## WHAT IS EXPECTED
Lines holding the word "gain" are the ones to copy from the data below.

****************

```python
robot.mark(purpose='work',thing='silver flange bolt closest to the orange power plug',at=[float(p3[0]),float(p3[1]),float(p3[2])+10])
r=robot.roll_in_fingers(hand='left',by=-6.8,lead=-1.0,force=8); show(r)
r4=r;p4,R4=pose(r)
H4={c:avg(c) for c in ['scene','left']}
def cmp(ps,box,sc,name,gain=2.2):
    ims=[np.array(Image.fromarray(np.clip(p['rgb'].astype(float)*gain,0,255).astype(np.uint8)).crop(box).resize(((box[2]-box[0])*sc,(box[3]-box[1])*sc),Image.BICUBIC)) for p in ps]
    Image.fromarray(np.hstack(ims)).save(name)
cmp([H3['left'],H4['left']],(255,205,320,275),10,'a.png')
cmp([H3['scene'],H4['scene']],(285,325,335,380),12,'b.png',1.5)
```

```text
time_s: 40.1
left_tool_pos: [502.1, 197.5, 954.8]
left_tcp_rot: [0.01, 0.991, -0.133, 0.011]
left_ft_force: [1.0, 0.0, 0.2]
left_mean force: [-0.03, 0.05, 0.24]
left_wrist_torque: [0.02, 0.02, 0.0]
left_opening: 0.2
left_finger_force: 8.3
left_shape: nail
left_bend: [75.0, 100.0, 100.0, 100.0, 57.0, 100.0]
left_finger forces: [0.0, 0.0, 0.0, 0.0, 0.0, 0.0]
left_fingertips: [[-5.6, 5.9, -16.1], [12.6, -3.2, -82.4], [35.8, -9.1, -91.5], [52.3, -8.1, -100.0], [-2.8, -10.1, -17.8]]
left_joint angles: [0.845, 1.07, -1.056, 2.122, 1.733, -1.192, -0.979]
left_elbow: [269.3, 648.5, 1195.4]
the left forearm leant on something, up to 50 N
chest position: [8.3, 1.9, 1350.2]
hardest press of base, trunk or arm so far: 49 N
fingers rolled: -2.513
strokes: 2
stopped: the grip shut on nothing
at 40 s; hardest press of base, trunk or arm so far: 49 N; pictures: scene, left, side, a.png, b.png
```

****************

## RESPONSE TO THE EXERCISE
def cmp(ps,box,sc,name,gain=2.2):
    ims=[np.array(Image.fromarray(np.clip(p['rgb'].astype(float)*gain,0,255).astype(np.uint8)).crop(box).resize(((box[2]-box[0])*sc,(box[3]-box[1])*sc),Image.BICUBIC)) for p in ps]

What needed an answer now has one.